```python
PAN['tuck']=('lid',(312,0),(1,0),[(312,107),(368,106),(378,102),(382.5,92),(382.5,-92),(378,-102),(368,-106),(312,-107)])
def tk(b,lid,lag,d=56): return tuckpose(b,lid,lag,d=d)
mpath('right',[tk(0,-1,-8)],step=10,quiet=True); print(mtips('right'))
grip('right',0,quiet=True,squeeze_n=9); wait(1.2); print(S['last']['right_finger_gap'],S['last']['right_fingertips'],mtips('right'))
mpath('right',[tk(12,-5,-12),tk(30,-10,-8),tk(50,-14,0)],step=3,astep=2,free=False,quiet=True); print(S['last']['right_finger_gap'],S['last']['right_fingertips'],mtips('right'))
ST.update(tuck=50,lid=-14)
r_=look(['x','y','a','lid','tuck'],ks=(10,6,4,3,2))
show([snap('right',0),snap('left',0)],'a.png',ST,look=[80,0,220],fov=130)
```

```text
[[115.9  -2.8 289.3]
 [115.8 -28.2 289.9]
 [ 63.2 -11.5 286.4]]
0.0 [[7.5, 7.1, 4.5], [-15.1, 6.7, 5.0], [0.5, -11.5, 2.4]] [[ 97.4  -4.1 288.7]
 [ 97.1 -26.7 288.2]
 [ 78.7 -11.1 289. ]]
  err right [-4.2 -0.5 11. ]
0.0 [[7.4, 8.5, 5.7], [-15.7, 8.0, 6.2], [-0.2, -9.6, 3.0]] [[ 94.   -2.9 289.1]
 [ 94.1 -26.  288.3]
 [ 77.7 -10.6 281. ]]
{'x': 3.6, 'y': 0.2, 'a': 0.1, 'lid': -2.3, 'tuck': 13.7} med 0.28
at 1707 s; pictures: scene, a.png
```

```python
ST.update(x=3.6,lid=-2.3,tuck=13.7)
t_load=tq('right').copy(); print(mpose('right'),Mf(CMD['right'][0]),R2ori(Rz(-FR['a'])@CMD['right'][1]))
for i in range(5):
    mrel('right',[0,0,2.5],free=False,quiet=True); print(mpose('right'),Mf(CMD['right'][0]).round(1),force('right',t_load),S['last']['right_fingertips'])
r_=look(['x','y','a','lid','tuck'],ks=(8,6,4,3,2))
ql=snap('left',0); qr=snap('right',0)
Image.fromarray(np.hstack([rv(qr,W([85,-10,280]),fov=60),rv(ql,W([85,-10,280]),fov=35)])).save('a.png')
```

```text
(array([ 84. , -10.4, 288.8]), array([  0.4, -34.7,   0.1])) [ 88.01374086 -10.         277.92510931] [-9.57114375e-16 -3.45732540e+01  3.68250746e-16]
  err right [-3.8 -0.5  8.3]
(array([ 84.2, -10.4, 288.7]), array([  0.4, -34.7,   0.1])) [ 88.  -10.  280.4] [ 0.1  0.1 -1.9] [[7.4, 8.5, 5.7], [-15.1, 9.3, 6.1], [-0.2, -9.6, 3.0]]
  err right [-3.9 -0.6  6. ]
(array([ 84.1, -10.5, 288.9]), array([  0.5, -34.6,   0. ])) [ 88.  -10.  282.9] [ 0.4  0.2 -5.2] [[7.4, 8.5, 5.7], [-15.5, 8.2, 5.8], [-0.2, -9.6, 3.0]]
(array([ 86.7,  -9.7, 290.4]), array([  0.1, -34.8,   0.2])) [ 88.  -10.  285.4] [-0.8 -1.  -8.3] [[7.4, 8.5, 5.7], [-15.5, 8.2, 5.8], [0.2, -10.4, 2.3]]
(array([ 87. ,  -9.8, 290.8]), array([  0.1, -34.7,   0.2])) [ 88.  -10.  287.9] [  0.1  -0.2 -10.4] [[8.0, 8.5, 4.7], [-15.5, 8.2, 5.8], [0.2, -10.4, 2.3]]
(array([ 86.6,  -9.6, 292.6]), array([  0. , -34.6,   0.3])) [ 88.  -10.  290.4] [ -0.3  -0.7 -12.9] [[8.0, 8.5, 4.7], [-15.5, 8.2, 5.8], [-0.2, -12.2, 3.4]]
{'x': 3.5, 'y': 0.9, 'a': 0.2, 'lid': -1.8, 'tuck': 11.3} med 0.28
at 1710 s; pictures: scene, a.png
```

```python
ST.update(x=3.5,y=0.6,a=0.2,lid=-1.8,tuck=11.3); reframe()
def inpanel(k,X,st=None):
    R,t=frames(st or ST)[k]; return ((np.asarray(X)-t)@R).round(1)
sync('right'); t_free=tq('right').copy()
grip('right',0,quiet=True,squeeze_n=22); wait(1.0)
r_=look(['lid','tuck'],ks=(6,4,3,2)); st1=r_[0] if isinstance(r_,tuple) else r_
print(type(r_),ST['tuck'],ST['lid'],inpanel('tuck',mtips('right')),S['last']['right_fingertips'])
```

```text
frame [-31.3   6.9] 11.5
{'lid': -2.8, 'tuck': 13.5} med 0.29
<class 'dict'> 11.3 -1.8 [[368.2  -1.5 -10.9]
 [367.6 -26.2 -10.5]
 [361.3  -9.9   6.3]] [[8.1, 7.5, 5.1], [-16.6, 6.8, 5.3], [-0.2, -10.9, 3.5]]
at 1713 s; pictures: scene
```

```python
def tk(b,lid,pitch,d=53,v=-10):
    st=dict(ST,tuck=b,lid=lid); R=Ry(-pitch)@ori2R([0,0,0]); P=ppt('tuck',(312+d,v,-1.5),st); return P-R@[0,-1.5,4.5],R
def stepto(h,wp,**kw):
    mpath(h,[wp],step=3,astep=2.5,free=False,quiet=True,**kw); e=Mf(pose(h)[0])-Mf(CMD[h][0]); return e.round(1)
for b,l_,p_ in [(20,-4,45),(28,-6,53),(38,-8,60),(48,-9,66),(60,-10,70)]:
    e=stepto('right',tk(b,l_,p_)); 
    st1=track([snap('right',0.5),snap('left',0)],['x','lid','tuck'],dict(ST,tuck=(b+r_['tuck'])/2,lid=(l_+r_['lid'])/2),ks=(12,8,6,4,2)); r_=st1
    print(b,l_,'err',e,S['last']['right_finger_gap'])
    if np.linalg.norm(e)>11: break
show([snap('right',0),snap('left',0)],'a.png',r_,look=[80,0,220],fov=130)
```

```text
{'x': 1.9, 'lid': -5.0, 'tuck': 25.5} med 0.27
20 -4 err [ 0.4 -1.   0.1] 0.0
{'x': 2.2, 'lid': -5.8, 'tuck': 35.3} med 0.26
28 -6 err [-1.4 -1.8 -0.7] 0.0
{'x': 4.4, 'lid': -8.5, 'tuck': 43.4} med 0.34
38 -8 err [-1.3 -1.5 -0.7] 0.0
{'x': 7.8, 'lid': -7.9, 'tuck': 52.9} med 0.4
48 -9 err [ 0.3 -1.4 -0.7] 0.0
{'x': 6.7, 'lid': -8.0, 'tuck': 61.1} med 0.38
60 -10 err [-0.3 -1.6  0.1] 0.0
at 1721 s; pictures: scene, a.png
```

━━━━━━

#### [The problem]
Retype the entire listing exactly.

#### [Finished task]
```python
PAN['tuck']=('lid',(312,0),(1,0),[(312,107),(368,106),(378,102),(382.5,92),(382.5,-92),(378,-102),(368,-106),(312,-107)])
def tk(b,lid,lag,d=56): return tuckpose(b,lid,lag,d=d)
mpath('right',[tk(0,-1,-8)],step=10,quiet=True); print(mtips('right'))
grip('right',0,quiet=True,squeeze_n=9); wait(1.2); print(S['last']['right_finger_gap'],S['last']['right_fingertips'],mtips('right'))
mpath('right',[tk(12,-5,-12),tk(30,-10,-8),tk(50,-14,0)],step=3,astep=2,free=False,quiet=True); print(S['last']['right_finger_gap'],S['last']['right_fingertips'],mtips('right'))
ST.update(tuck=50,lid=-14)
r_=look(['x','y','a','lid','tuck'],ks=(10,6,4,3,2))
show([snap('right',0),snap('left',0)],'a.png',ST,look=[80,0,220],fov=130)
```

```text
[[115.9  -2.8 289.3]
 [115.8 -28.2 289.9]
 [ 63.2 -11.5 286.4]]
0.0 [[7.5, 7.1, 4.5], [-15.1, 6.7, 5.0], [0.5, -11.5, 2.4]] [[ 97.4  -4.1 288.7]
 [ 97.1 -26.7 288.2]
 [ 78.7 -11.1 289. ]]
  err right [-4.2 -0.5 11. ]
0.0 [[7.4, 8.5, 5.7], [-15.7, 8.0, 6.2], [-0.2, -9.6, 3.0]] [[ 94.   -2.9 289.1]
 [ 94.1 -26.  288.3]
 [ 77.7 -10.6 281. ]]
{'x': 3.6, 'y': 0.2, 'a': 0.1, 'lid': -2.3, 'tuck': 13.7} med 0.28
at 1707 s; pictures: scene, a.png
```

```python
ST.update(x=3.6,lid=-2.3,tuck=13.7)
t_load=tq('right').copy(); print(mpose('right'),Mf(CMD['right'][0]),R2ori(Rz(-FR['a'])@CMD['right'][1]))
for i in range(5):
    mrel('right',[0,0,2.5],free=False,quiet=True); print(mpose('right'),Mf(CMD['right'][0]).round(1),force('right',t_load),S['last']['right_fingertips'])
r_=look(['x','y','a','lid','tuck'],ks=(8,6,4,3,2))
ql=snap('left',0); qr=snap('right',0)
Image.fromarray(np.hstack([rv(qr,W([85,-10,280]),fov=60),rv(ql,W([85,-10,280]),fov=35)])).save('a.png')
```

```text
(array([ 84. , -10.4, 288.8]), array([  0.4, -34.7,   0.1])) [ 88.01374086 -10.         277.92510931] [-9.57114375e-16 -3.45732540e+01  3.68250746e-16]
  err right [-3.8 -0.5  8.3]
(array([ 84.2, -10.4, 288.7]), array([  0.4, -34.7,   0.1])) [ 88.  -10.  280.4] [ 0.1  0.1 -1.9] [[7.4, 8.5, 5.7], [-15.1, 9.3, 6.1], [-0.2, -9.6, 3.0]]
  err right [-3.9 -0.6  6. ]
(array([ 84.1, -10.5, 288.9]), array([  0.5, -34.6,   0. ])) [ 88.  -10.  282.9] [ 0.4  0.2 -5.2] [[7.4, 8.5, 5.7], [-15.5, 8.2, 5.8], [-0.2, -9.6, 3.0]]
(array([ 86.7,  -9.7, 290.4]), array([  0.1, -34.8,   0.2])) [ 88.  -10.  285.4] [-0.8 -1.  -8.3] [[7.4, 8.5, 5.7], [-15.5, 8.2, 5.8], [0.2, -10.4, 2.3]]
(array([ 87. ,  -9.8, 290.8]), array([  0.1, -34.7,   0.2])) [ 88.  -10.  287.9] [  0.1  -0.2 -10.4] [[8.0, 8.5, 4.7], [-15.5, 8.2, 5.8], [0.2, -10.4, 2.3]]
(array([ 86.6,  -9.6, 292.6]), array([  0. , -34.6,   0.3])) [ 88.  -10.  290.4] [ -0.3  -0.7 -12.9] [[8.0, 8.5, 4.7], [-15.5, 8.2, 5.8], [-0.2, -12.2, 3.4]]
{'x': 3.5, 'y': 0.9, 'a': 0.2, 'lid': -1.8, 'tuck': 11.3} med 0.28
at 1710 s; pictures: scene, a.png
```

```python
ST.update(x=3.5,y=0.6,a=0.2,lid=-1.8,tuck=11.3); reframe()
def inpanel(k,X,st=None):
    R,t=frames(st or ST)[k]; return ((np.asarray(X)-t)@R).round(1)
sync('right'); t_free=tq('right').copy()
grip('right',0,quiet=True,squeeze_n=22); wait(1.0)
r_=look(['lid','tuck'],ks=(6,4,3,2)); st1=r_[0] if isinstance(r_,tuple) else r_
print(type(r_),ST['tuck'],ST['lid'],inpanel('tuck',mtips('right')),S['last']['right_fingertips'])
```

```text
frame [-31.3   6.9] 11.5
{'lid': -2.8, 'tuck': 13.5} med 0.29
<class 'dict'> 11.3 -1.8 [[368.2  -1.5 -10.9]
 [367.6 -26.2 -10.5]
 [361.3  -9.9   6.3]] [[8.1, 7.5, 5.1], [-16.6, 6.8, 5.3], [-0.2, -10.9, 3.5]]
at 1713 s; pictures: scene
```

```python
def tk(b,lid,pitch,d=53,v=-10):
    st=dict(ST,tuck=b,lid=lid); R=Ry(-pitch)@ori2R([0,0,0]); P=ppt('tuck',(312+d,v,-1.5),st); return P-R@[0,-1.5,4.5],R
def stepto(h,wp,**kw):
    mpath(h,[wp],step=3,astep=2.5,free=False,quiet=True,**kw); e=Mf(pose(h)[0])-Mf(CMD[h][0]); return e.round(1)
for b,l_,p_ in [(20,-4,45),(28,-6,53),(38,-8,60),(48,-9,66),(60,-10,70)]:
    e=stepto('right',tk(b,l_,p_)); 
    st1=track([snap('right',0.5),snap('left',0)],['x','lid','tuck'],dict(ST,tuck=(b+r_['tuck'])/2,lid=(l_+r_['lid'])/2),ks=(12,8,6,4,2)); r_=st1
    print(b,l_,'err',e,S['last']['right_finger_gap'])
    if np.linalg.norm(e)>11: break
show([snap('right',0),snap('left',0)],'a.png',r_,look=[80,0,220],fov=130)
```

```text
{'x': 1.9, 'lid': -5.0, 'tuck': 25.5} med 0.27
20 -4 err [ 0.4 -1.   0.1] 0.0
{'x': 2.2, 'lid': -5.8, 'tuck': 35.3} med 0.26
28 -6 err [-1.4 -1.8 -0.7] 0.0
{'x': 4.4, 'lid': -8.5, 'tuck': 43.4} med 0.34
38 -8 err [-1.3 -1.5 -0.7] 0.0
{'x': 7.8, 'lid': -7.9, 'tuck': 52.9} med 0.4
48 -9 err [ 0.3 -1.4 -0.7] 0.0
{'x': 6.7, 'lid': -8.0, 'tuck': 61.1} med 0.38
60 -10 err [-0.3 -1.6  0.1] 0.0
at 1721 s; pictures: scene, a.png
```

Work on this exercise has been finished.